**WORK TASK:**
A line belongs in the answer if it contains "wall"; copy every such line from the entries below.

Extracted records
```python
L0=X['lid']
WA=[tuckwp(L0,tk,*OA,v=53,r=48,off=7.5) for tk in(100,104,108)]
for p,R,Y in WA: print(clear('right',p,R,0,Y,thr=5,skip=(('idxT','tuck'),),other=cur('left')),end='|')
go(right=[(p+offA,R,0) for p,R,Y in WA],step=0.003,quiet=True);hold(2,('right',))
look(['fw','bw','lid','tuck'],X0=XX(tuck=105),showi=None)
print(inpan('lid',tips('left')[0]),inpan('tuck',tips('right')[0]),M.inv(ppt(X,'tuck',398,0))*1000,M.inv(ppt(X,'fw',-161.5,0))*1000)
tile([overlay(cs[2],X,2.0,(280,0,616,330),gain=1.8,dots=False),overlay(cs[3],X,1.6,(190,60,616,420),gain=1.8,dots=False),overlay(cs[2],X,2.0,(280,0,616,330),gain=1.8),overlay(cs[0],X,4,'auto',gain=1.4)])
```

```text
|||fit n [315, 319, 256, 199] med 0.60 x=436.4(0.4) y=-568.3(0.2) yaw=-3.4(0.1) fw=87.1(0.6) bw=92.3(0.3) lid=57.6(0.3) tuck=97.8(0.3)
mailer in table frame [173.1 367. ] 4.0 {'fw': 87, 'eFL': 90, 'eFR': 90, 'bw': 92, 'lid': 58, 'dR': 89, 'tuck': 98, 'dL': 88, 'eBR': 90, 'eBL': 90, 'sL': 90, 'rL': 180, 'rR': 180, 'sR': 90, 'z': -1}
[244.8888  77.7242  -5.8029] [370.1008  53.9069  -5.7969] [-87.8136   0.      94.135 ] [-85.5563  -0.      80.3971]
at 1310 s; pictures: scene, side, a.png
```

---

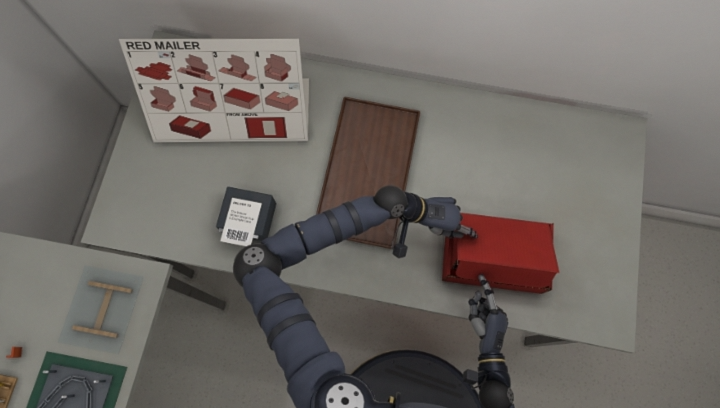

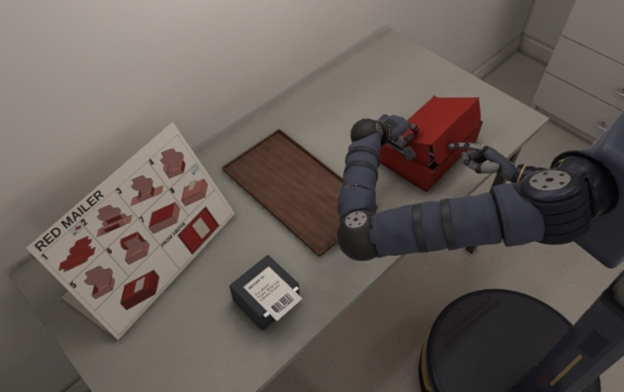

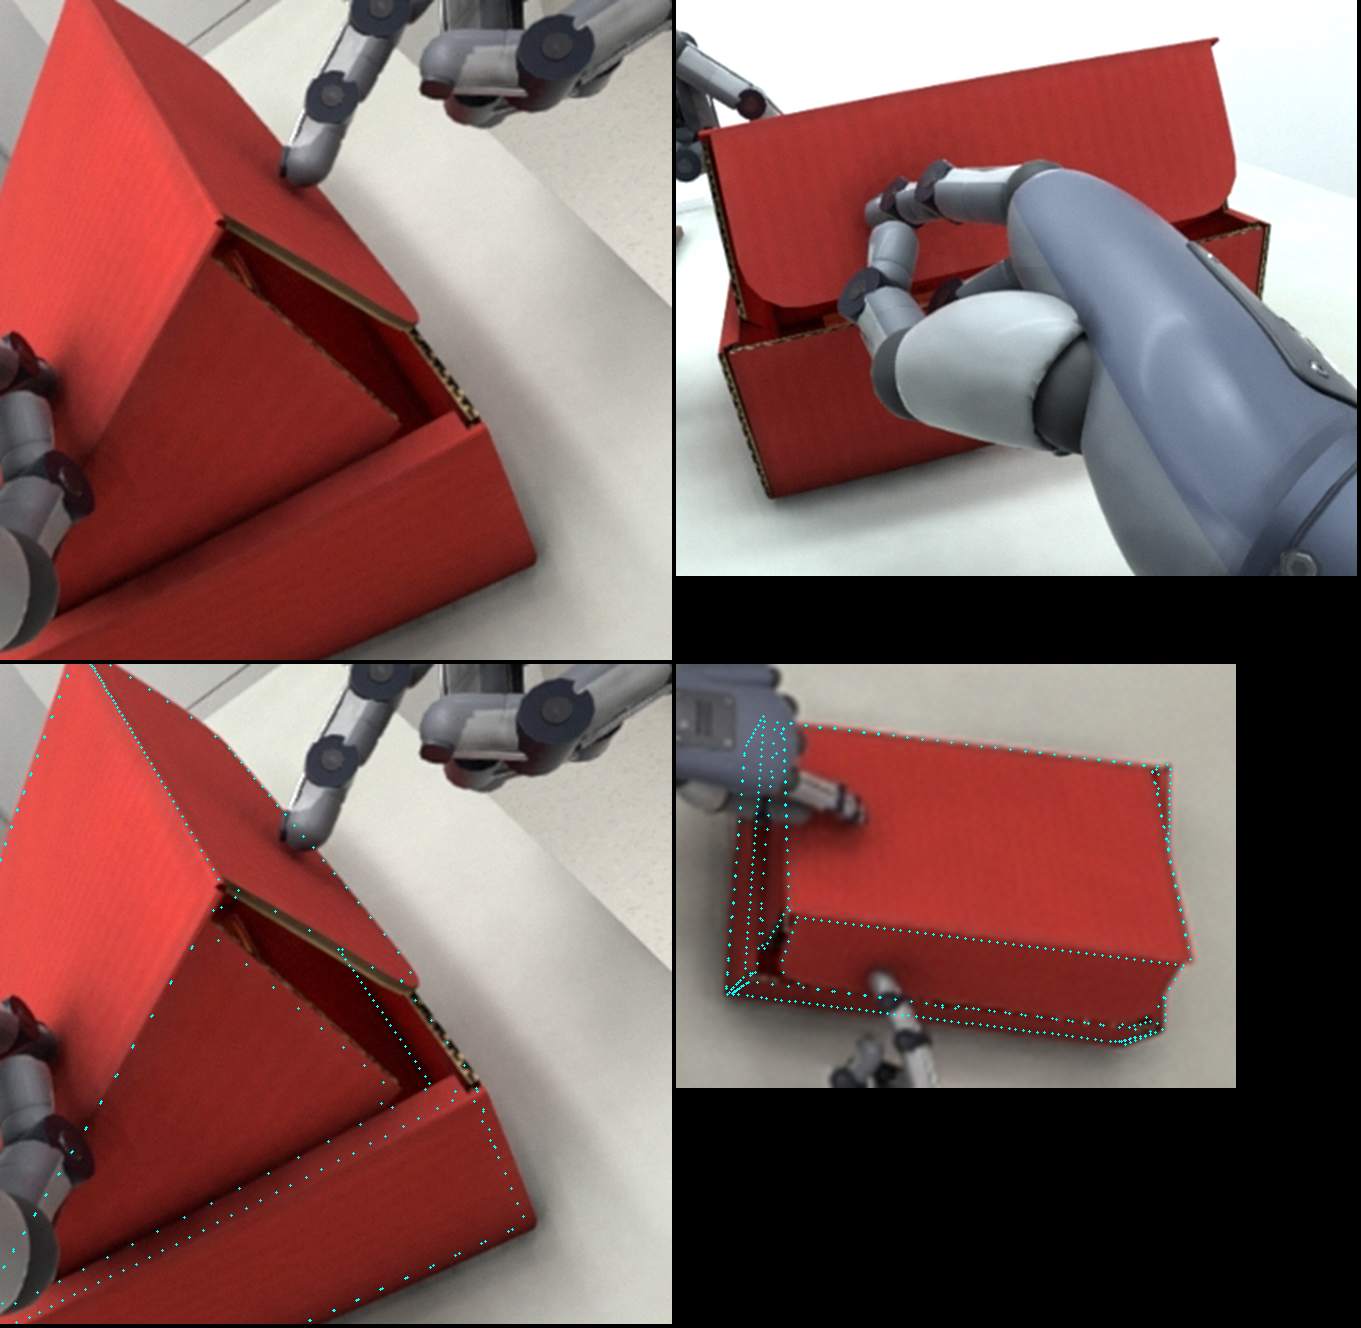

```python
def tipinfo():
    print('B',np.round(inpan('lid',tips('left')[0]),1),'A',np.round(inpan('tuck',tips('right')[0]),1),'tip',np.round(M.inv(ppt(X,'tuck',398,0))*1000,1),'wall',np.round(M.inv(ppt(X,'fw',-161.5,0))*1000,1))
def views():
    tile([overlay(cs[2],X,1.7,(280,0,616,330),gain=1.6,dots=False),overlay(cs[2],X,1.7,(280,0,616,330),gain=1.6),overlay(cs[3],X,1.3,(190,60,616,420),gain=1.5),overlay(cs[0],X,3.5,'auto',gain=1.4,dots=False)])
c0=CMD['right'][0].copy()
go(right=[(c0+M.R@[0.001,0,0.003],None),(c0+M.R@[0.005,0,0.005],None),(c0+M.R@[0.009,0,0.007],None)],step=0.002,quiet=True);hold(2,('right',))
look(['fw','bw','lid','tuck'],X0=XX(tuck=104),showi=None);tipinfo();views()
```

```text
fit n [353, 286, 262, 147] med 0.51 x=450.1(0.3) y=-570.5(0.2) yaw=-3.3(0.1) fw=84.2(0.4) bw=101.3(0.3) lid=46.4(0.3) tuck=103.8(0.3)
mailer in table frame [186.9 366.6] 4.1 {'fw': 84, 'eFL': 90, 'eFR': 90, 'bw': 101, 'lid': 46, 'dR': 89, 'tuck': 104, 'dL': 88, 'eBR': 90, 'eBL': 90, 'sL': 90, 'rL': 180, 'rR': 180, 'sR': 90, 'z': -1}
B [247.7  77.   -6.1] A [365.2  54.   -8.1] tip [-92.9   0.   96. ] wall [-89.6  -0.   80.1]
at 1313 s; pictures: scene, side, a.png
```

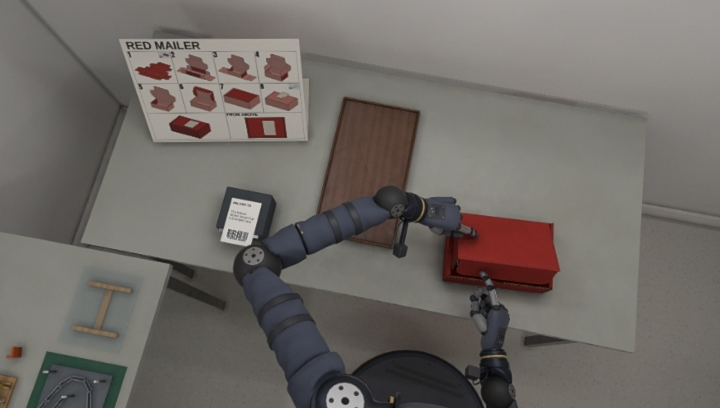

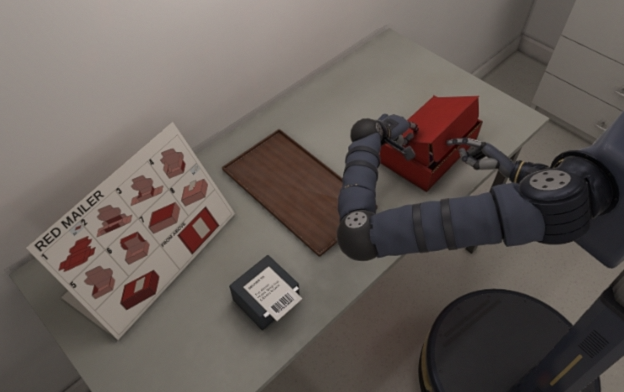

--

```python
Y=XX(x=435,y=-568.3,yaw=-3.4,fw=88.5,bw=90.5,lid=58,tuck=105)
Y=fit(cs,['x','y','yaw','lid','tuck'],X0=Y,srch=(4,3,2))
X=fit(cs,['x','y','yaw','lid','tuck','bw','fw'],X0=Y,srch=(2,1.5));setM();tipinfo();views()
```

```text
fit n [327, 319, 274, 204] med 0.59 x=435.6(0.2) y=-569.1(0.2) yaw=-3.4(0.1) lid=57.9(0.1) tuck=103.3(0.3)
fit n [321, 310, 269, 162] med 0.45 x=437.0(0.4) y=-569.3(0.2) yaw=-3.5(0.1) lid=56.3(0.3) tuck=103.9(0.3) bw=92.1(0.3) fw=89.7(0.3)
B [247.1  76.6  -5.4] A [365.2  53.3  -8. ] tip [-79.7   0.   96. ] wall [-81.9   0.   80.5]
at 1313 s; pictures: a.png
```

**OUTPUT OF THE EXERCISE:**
    print('B',np.round(inpan('lid',tips('left')[0]),1),'A',np.round(inpan('tuck',tips('right')[0]),1),'tip',np.round(M.inv(ppt(X,'tuck',398,0))*1000,1),'wall',np.round(M.inv(ppt(X,'fw',-161.5,0))*1000,1))
B [247.7  77.   -6.1] A [365.2  54.   -8.1] tip [-92.9   0.   96. ] wall [-89.6  -0.   80.1]
B [247.1  76.6  -5.4] A [365.2  53.3  -8. ] tip [-79.7   0.   96. ] wall [-81.9   0.   80.5]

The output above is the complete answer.